In summary, this report showed that EA-BH was cytotoxic against both MCF-7 and MDA-MB-231 cells in a time- and concentrationdependent manner. Through bioassay-guided fractionation, DCM-F2 was identified as the most promising fraction responsible for the cytotoxic activity of EA-BH. Our data demonstrate that DCM-F2 induced cytotoxic activity against MCF-7 and MDA-MB-231 cells by activating apoptotic cell death and cell cycle arrest, which in turn activates caspase-dependent or independent mechanisms. A compound isolated from DCM-F2, identified as cyclo (Pro-Tyr), was the most cytotoxic and selective against MCF-7 cells.

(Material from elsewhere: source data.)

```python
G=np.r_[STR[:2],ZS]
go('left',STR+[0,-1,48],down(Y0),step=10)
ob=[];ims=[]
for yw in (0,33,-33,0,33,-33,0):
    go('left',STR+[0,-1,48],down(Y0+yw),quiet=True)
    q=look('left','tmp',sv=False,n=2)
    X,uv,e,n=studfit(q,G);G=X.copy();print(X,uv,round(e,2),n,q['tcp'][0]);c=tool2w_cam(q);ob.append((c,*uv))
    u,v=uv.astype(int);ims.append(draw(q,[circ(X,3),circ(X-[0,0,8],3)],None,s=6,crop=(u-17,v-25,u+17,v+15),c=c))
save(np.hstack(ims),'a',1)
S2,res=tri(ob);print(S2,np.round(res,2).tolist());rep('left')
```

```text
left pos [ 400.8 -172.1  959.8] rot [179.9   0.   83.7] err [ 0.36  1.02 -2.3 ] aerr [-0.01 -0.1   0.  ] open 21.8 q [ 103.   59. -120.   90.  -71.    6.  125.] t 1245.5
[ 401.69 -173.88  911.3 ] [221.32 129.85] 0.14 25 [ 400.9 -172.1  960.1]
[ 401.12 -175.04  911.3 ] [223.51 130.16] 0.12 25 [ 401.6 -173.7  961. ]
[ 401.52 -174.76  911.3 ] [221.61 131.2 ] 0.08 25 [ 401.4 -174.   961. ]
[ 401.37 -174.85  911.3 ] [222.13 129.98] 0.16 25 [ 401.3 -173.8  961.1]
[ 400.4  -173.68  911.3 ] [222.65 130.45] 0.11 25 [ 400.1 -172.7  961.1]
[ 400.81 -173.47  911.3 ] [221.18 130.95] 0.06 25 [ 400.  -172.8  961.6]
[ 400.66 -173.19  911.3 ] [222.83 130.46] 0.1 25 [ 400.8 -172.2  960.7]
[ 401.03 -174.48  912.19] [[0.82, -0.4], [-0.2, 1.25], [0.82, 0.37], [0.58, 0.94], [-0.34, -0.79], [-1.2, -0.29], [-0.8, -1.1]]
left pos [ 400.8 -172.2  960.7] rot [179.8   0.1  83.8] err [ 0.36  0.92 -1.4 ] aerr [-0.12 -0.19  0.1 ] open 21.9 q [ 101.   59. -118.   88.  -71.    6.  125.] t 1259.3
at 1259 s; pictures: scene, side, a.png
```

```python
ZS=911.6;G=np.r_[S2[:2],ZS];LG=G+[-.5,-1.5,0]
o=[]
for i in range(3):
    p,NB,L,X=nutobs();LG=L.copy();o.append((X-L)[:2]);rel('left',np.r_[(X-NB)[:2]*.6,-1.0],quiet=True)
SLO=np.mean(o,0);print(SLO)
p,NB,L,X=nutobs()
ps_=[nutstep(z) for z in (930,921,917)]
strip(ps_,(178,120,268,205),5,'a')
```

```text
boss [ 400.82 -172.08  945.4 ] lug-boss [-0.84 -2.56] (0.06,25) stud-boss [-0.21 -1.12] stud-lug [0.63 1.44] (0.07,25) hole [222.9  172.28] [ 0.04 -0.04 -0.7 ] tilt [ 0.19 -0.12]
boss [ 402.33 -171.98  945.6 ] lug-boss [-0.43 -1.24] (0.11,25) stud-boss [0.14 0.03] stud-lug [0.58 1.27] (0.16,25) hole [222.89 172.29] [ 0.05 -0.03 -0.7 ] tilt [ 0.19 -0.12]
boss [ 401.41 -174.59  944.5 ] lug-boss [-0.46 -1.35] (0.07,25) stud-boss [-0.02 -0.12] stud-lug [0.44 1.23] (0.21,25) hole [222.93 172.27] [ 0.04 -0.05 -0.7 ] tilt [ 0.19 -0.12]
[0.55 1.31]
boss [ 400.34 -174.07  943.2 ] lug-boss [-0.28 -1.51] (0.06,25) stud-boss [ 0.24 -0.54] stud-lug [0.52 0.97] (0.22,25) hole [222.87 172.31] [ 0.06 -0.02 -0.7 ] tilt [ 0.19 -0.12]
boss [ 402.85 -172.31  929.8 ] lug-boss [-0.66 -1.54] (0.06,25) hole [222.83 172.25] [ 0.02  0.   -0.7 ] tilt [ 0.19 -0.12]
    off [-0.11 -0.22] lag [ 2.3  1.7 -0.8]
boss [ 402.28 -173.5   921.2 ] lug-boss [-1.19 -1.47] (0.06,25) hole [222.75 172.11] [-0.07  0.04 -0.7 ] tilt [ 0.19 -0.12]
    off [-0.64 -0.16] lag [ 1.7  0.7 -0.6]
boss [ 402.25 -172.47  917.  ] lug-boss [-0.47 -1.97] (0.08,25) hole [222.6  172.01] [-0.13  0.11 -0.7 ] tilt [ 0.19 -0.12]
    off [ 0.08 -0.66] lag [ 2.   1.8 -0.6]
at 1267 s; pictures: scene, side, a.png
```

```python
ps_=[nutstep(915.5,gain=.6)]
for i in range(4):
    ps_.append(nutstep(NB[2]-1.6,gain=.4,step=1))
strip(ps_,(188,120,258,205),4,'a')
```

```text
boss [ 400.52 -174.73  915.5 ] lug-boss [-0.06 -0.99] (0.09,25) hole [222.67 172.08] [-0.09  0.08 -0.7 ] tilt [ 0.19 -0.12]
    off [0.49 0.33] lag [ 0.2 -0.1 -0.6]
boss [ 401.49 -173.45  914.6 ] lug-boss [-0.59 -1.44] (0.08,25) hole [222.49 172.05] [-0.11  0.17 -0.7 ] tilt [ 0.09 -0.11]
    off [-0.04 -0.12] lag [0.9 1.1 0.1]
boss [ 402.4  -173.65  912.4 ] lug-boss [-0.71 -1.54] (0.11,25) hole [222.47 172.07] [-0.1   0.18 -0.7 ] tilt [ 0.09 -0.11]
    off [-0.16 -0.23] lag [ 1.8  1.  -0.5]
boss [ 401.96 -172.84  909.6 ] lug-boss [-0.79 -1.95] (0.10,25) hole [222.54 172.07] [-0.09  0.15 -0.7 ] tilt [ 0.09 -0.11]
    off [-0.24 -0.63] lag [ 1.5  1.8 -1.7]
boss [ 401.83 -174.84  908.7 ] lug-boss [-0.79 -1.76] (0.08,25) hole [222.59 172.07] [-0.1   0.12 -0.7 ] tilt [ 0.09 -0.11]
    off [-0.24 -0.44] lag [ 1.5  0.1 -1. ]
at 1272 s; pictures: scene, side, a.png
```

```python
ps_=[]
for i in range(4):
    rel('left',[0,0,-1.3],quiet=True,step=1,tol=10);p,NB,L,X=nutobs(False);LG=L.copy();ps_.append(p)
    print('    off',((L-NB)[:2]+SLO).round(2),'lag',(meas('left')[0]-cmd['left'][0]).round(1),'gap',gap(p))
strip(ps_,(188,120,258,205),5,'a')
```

Conflict of interest statement

The authors declare no conflict of interest in this work.

Acknowledgments

The authors would like to thank Malaysia Antarctic Research Program (MARP) and Instituto Antarctico Ecuatoriano (INAE)for the expedition; Department of Biomedical Science, Faculty of Medicine and Health Sciences, Universiti Putra Malaysia, and Faculty of Science and Technology, Universiti Kebangsaan Malaysia for the facilities.

Funding

This research was funded by Yayasan Penyelidikan Antartica Sultan Mizan (YPASM) and University Putra Grant.

Authors’ contributions

CYY conducted experiments, analyzed data, and wrote the manuscript. ARR and RMK contributed to fractionation and chemical characterization. YKC contributed to funding acquisition and supervised all the experiments.